TRL documentation
RapidFire AI Integration
RapidFire AI Integration
RapidFire AI is an open-source experiment execution framework that enables concurrent training of multiple TRL configurations on the same GPU(s) through intelligent chunk-based scheduling.
Key Features
- 16-24× higher experimentation throughput compared to sequential training.
- Almost no code changes - drop-in configuration wrappers around TRL’s and PEFT’s existing configs.
- Interactive Control Operations - real-time control to stop, resume, clone, and modify training runs in flight
- Automatic multi-GPU orchestration with intelligent scheduling
- Full compatibility with transformers, PEFT, SFTTrainer, DPOTrainer, and GRPOTrainer
- Full MLflow Integration: Automatic experiment tracking and visualization
- Production-Ready: Already used in production environments with complete working examples.
Problem It Solves
When fine-tuning or post-training with TRL, AI developers often need to:
- Try different hyperparameter configurations
- Compare different LoRA settings
- Test different prompt schemes
- Run ablation studies
Current approach: Train each config one after another → slow and inefficient process
With RapidFire AI: Train all configs in one go even on a single GPU → 16-24× faster process
How It Works
RapidFire AI employs adaptive chunk-based scheduling:
GPU Timeline (Single GPU):
Chunk 1: [Config A] → [Config B] → [Config C] → [Config D]

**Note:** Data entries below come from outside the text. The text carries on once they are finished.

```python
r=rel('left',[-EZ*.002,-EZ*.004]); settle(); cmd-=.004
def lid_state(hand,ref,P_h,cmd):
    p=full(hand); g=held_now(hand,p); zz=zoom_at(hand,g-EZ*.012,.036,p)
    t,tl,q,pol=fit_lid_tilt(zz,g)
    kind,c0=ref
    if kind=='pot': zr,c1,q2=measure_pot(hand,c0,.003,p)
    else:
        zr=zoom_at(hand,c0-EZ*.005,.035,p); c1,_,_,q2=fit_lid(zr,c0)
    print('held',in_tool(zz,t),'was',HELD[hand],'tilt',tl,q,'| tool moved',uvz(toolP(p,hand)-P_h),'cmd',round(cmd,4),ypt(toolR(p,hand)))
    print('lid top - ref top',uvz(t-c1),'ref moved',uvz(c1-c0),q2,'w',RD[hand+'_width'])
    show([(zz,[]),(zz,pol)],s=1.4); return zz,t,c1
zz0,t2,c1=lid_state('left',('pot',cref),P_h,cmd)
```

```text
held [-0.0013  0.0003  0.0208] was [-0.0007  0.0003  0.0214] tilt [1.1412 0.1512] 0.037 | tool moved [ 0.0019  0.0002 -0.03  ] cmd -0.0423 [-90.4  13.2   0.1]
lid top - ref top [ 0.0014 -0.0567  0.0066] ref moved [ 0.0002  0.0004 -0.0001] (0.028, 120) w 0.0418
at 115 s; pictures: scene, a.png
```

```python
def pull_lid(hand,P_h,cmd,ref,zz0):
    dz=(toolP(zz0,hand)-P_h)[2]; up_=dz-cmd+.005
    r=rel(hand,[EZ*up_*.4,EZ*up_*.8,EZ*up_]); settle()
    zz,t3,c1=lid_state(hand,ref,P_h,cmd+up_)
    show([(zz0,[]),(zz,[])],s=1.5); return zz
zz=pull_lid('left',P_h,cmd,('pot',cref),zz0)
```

Chunk 2: [Config A] → [Config B] → [Config C] → [Config D]
Chunk 3: [Config A] → [Config B] → [Config C] → [Config D]This enables:
- Early comparison of configurations on same data subsets incrementally
- Efficient GPU utilization and minimizing idle times
- Real-time and automated experiment metrics tracking
- Dynamic control over runs in flight to incentivize more experimentation
Installation
Prerequisites
- Python 3.12.x
- NVIDIA GPU with Compute Capability 7.x or 8.x
- CUDA Toolkit 11.8+
- PyTorch 2.7.1+
pip install
pip install rapidfireai
Once installed, authenticate with Hugging Face and initialize RapidFire AI:
# Authenticate with Hugging Face
huggingface-cli login --token YOUR_TOKEN
# Workaround for current issue: https://github.com/huggingface/xet-core/issues/527
pip uninstall -y hf-xet
# Initialize RapidFire AI
rapidfireai init
# Start the RapidFire AI server
rapidfireai startThe dashboard will be available at http://0.0.0.0:3000 where you can monitor and control experiments in real-time.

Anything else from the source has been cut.